И Хэм. Он может читателю что-то внушить, он может, скажем, тяжелобольному сказать: «Сожми зубы и вставай», это он может сделать. Он может человеку, потерпевшему поражение в любовной драме, сказать: «Все они таковы, твари, вставай и живи дальше просто ей назло». Если Мандельштам говорил: «Пастернака почитать — горло прочистить», то Хэма почитать — зарядку сделать. Ионный душ принять.
В «Старике и море» идеализм более чем очевиден. Это квинтэссенция, итог, лучшее, что он сделал. И пока писал — он понимал это, прямо чувствуется. И она, появившись в «Нью-Йоркере», самом авторитетном и престижном американском журнале, всех купила, просто все были в экстазе.
Не говоря уже о том, что хотя у него была репутация военного писателя, он сказал: «Всех, кто развязывает войны, будь моя воля, я бы расстрелял на глазах у всего человечества на самой высокой горе». Это сказано в предисловии к антологии военной прозы, составленной им: предисловие тоже очень форсистое, такое с ученым видом знатока военной проблематики, — но в нем нет культа войны, который очень присущ большинству его третьестепенных подражателей, и российских, и не российских, каких угодно.

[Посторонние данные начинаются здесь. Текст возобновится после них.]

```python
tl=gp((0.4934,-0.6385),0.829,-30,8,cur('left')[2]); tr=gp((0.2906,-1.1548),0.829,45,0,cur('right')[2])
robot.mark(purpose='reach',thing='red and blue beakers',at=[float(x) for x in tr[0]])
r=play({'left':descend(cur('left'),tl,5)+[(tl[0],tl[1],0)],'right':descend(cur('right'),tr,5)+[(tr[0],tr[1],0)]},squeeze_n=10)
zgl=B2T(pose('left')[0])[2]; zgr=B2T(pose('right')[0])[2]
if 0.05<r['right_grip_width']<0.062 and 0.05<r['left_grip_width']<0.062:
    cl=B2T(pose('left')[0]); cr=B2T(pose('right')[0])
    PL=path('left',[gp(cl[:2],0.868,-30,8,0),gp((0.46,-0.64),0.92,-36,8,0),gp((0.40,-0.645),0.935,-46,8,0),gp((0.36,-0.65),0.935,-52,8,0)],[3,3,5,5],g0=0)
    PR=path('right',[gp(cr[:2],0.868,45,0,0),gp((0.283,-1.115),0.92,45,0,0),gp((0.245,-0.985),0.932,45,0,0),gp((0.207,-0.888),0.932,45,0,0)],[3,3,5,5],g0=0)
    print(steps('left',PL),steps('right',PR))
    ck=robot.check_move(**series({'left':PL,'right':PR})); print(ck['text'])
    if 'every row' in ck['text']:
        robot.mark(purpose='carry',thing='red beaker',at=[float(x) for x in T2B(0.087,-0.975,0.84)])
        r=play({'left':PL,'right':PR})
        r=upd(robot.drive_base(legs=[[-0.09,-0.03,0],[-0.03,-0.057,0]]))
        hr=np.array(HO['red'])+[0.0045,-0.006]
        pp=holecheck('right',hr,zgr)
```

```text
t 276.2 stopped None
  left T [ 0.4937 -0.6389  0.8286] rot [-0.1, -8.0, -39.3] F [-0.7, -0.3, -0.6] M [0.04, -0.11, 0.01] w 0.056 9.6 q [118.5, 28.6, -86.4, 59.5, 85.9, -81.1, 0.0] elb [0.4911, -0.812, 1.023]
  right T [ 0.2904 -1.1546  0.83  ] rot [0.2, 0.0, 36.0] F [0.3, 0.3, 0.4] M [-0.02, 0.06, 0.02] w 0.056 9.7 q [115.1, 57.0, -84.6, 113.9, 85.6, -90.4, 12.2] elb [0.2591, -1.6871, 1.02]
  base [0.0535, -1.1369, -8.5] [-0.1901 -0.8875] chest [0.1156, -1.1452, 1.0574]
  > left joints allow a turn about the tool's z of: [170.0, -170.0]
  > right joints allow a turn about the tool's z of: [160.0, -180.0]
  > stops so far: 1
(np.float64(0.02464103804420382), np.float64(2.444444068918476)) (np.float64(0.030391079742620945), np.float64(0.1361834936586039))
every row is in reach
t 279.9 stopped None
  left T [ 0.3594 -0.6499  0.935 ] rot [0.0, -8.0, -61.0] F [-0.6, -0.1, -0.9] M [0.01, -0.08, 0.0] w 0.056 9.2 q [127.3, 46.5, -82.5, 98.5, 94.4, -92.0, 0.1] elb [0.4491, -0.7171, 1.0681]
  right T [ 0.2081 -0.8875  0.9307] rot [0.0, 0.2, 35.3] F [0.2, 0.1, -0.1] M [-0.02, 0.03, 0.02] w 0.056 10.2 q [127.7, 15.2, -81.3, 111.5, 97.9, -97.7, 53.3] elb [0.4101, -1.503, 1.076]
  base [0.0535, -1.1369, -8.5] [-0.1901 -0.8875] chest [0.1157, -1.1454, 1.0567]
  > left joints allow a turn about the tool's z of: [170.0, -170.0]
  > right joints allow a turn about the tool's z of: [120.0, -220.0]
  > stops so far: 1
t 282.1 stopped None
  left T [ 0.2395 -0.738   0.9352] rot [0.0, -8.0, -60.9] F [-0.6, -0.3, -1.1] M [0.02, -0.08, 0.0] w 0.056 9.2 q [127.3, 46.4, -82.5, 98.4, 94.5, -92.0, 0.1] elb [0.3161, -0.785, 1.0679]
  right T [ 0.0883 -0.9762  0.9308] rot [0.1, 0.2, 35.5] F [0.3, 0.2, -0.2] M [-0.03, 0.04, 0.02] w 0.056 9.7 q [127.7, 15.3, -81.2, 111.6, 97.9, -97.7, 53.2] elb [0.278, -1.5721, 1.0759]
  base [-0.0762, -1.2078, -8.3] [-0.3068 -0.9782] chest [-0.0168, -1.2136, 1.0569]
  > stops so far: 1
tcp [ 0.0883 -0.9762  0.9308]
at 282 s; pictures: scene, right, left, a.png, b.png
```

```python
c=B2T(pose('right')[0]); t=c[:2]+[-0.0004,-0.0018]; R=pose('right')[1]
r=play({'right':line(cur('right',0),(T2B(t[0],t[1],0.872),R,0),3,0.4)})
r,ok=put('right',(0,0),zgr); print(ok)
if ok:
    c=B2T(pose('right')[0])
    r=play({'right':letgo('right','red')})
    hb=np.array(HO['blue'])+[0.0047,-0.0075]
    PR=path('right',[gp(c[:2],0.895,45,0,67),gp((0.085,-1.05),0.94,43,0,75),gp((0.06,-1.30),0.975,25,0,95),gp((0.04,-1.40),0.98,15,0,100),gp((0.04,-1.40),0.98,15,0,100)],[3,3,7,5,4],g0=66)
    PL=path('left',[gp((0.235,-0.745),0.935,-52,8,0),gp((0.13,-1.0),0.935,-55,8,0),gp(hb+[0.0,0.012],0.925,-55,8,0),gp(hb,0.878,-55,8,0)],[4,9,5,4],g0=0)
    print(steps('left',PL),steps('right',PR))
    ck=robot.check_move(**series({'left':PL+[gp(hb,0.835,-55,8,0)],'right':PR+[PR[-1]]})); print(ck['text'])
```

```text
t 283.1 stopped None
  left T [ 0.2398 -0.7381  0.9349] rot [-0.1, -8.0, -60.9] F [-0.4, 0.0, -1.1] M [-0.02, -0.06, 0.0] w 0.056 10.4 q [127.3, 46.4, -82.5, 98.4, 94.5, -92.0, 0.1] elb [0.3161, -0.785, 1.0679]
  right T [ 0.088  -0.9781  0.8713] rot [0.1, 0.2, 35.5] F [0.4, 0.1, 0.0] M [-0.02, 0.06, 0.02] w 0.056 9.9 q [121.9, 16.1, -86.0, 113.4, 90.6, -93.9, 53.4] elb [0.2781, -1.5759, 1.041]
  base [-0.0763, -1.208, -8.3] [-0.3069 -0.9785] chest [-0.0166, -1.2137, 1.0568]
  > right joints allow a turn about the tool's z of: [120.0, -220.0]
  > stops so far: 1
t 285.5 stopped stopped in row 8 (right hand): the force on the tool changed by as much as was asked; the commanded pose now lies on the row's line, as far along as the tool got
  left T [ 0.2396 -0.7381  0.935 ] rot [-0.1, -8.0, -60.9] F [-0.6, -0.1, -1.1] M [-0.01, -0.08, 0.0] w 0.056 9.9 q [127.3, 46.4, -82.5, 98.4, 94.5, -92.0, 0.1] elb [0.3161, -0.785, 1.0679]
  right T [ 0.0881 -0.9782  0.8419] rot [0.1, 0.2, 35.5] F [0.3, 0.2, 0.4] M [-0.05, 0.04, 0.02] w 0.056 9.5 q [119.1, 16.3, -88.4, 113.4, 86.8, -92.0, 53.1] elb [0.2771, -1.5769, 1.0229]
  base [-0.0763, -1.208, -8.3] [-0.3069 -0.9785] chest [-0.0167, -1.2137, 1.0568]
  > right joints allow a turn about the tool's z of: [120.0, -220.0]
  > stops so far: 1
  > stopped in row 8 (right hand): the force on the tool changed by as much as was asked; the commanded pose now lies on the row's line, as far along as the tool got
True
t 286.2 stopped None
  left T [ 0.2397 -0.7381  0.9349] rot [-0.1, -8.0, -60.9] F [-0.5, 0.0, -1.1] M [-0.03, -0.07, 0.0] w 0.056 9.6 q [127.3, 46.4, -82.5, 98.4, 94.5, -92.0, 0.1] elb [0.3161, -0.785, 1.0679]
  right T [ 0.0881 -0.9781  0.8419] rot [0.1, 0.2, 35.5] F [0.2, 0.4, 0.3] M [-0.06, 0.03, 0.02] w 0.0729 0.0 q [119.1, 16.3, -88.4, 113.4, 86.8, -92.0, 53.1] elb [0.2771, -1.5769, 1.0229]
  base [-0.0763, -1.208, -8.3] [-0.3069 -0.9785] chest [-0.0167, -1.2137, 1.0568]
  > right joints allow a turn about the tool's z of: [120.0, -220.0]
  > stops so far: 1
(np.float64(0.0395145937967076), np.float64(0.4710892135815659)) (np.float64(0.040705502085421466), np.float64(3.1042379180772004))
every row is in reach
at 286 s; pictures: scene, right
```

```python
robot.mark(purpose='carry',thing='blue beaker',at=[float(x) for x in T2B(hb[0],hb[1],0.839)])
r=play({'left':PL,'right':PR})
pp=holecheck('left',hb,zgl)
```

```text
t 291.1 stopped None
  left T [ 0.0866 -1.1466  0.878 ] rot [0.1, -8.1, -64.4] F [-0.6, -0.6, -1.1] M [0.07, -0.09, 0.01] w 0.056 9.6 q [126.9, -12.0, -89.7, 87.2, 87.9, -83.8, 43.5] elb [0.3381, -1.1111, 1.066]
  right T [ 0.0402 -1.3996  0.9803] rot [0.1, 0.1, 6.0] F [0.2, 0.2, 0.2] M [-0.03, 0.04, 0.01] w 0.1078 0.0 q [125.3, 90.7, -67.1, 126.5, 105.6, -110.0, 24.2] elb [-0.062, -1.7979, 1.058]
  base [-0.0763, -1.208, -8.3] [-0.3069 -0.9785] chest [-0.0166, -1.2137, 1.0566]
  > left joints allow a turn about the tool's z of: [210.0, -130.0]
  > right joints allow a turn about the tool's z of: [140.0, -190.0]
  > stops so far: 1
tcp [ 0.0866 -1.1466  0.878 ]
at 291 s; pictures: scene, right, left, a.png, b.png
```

Он любил женщин, причем железных, которые могут много выпить, журналисток любил и путешественниц. Он любил таких подчинять. Как только они подчинялись, они становились ему неинтересны. Давайте наконец все-таки скажем неполиткорректную вещь. Конечно, истинные ценности гендерно безотносительны, да, что называется, irrelevant. Они не привязаны к полу. Но ничего не поделаешь, есть искусство мужское, есть искусство женское, потому что не зря же Карл Маркс говорил: «В мужчине ценю силу, в женщине — слабость».